Jesus also wants us to understand that leading others into sin is a terrible thing. Whoever causes one of these little ones who believe in me to sin, it would be better for him if a great millstone were hung around his neck and he were thrown into the sea. Here the Greek presents the picture of a millstone that is so large that a human being cannot grind with it, but that a person would need a donkey to drive this millstone. I am reminded of the stereotype of organized crime where they set an enemy’s feet in concrete and then throw them into a large body of water. A hopeless death by drowning can be the only result. Jesus states that such a fate is superior to the fate that awaits those who cause His little ones to sin.

Although Jesus often used hyperbole to make a point, He never used it to talk about hell. You cannot use hyperbole to teach about hell. There are no words in any earthly language that can exaggerate the horrors of hell. The limits of language mean that any description of hell must be an understatement. That is the reason that Jesus is so serious about sin. Sin is actually more serious than simple death on this earth. Sin leads to eternal death in hell – a hell that Jesus describes with horrible words. The worm does not die. The fire is not quenched. Hell is a wretched existence where one experiences all the horror, terror, and torture of the dying process without the release that one experiences in an earthly death. It is a dying process that lasts forever. As horrible as this all sounds, it is an understatement of the eternal tortures of hell.

So it is indeed true that it is better to be handless, footless, half blind, and slowly drowned in the heart of the sea than to experience the eternal horror of hell. The question is: does hacking off body parts really keep us from sinning? Does sin really originate in the hand, or the foot, or the eye? Can we really prevent sin by drowning at sea? It would be worth it if we could, but we can’t. If we chopped off every body part that participated in sin, we would soon be a congregation of deaf, dumb, and blind quadriplegics. Even then, we would still be quite capable of committing all kinds of sins.

You see Jesus starts each of those sentences with the word, “if.” “If” is a word of hypothetical situations. “If” doesn’t say it is that way, but it asks us to imagine what would happen under a certain set of circumstances. In fact, the word “if” may introduce a totally ridiculous idea with the purpose of introducing us to a deeper truth. That is what Jesus is doing here. He is taking His teaching over the top in order to make a point.

You see, sin does not originate in the hand, or the foot, or the eye. In the Gospel reading from the end of last month, Jesus told us the true source of sin. [Mark 7:20-23] He said, “What comes out of a person is what defiles him. For from within, out of the heart of man, come evil thoughts, sexual immorality, theft, murder, adultery, coveting, wickedness, deceit, sensuality, envy, slander, pride, foolishness. All these evil things come from within, and they defile a person.” The hand touches or does what the mind tells it to do. The foot goes where the mind tells it to go. The eye looks where the mind tells it to look and then provides simple raw data for the mind to interpret. In all these cases, it is the mind that uses these organs of the body to do good or evil. If we really wanted to go without sin, we would have to amputate our minds.

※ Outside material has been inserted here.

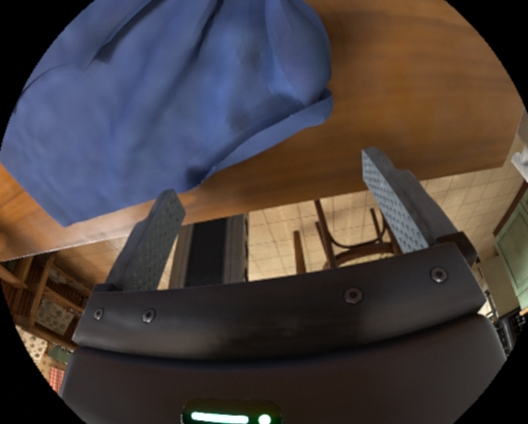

Of course, if we did that, we would all be dead. Without the mind, it doesn’t make any difference if the rest of the body is tooling along like a finely tuned Swiss watch. If the mind is dead, you are dead and that is that.

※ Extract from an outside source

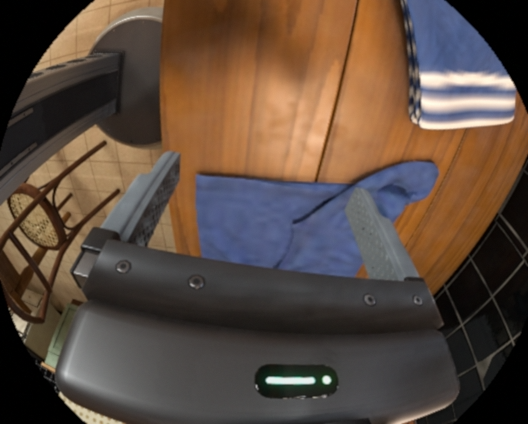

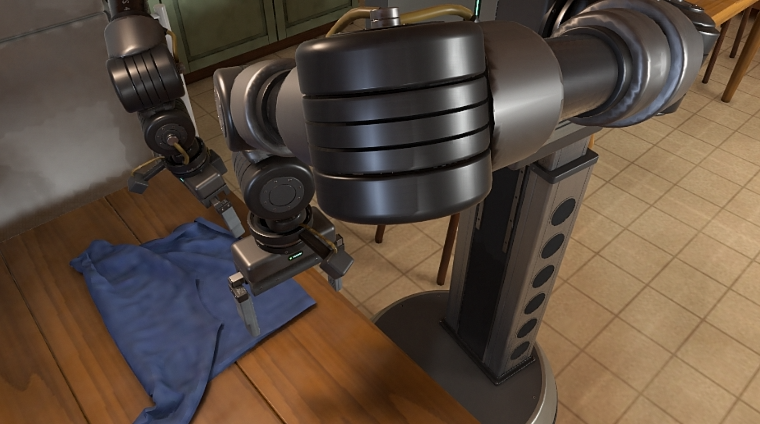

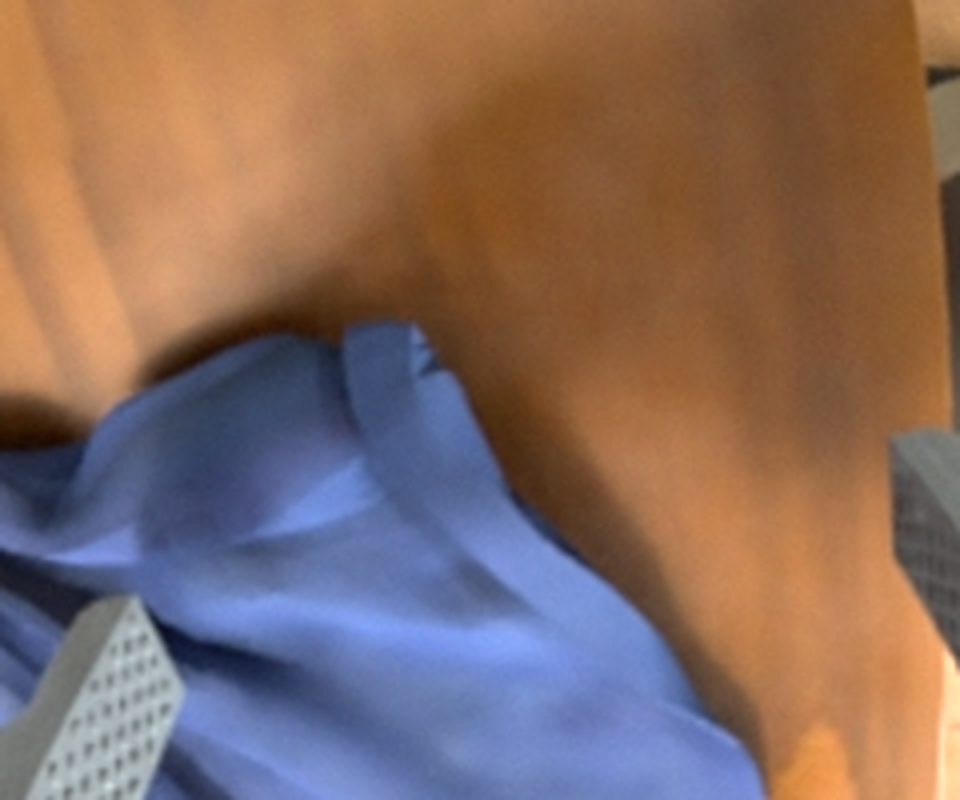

As we follow along with Jesus’ illustration and take it to its logical conclusions, we find ourselves trapped in an impossible situation. Sin is very serious because it leads to hell and hell is a place of horror beyond our contemplation. Since the ultimate source of all sin is our thoughts and feelings, the only way we can avoid sin with our own resources is not to think or feel. The only way we can do that is not to have lived in the first place. We were doomed the moment we were conceived. Our only hope must come from outside of ourselves for we cannot chop off the true source of our dilemma.

That is the reason that Jesus took on His humanity. As the Son of God, He took on human hands, feet, eyes, and all the other features of humanity with one exception. He took on humanity, but He did so without sinning. With His eyes, He saw the crowds and had compassion. With His hands, He brought healing. With His feet, He delivered the Good News of the Kingdom of God.

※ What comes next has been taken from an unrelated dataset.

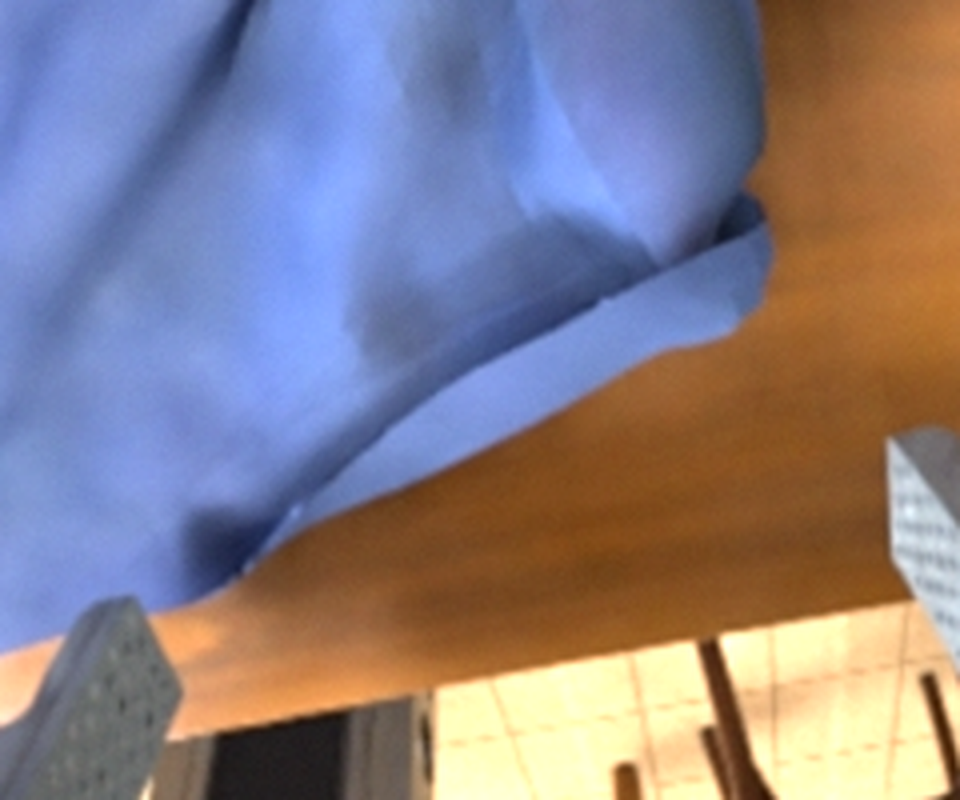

Jesus took all His body parts to the Jordan River where John baptized Him. Because He led a life without sin, He could take our sin onto Himself and that is exactly what He did. [2 Corinthians 5:21] For our sake he made him to be sin who knew no sin, so that in him we might become the righteousness of God. Through baptism in the Jordan Jesus sanctified and instituted all waters to be a blessed flood and a lavish washing away of sin.

Jesus carried our sins to the cross. Because He led a life without sin, His sacrifice would mean something. Because He was carrying our sin, He could offer up Himself for us and that is exactly what He did. He did not merely chop off a hand, a foot, or an eye. He gave up all the parts that we have ever used as we sin. He gave up everything. His hands and His feet were nailed to a cross and on that cross He gave His hands, feet, eyes, and everything else. He gave His entire body as a sacrifice that secured eternal life for us.

Jesus not only gave His body parts into death on the cross, but He also raised those same body parts in glory. He not only sacrificed Himself to save us from hell, but He also promises a new eternal life with Him in His resurrection. And even though Jesus said that it was better to enter heaven crippled than to enter hell with all our body parts, He promises to raise our bodies in perfection. He promises to raise our bodies so that sin is the only thing that will be missing.

We cannot use hyperbole to describe the resurrection to eternal life because earthly language does not have the resources to apply hyperbole to heaven. Just as no earthly language has the words to exaggerate the evil of hell, so also no earthly language can exaggerate the good of heaven. The perfection of heaven is simply beyond our understanding.

Although we cannot fully understand these things, we do understand them enough to know a few things. Hell is a destination to be avoided at all costs. Heaven is a destination to be desired above all costs.

In spite of this, we have all done everything we could to earn an eternity in hell. We are all conceived and born sinful and under the power of the devil. We would be lost forever unless delivered from sin, death, and everlasting condemnation. We must have a deliverer.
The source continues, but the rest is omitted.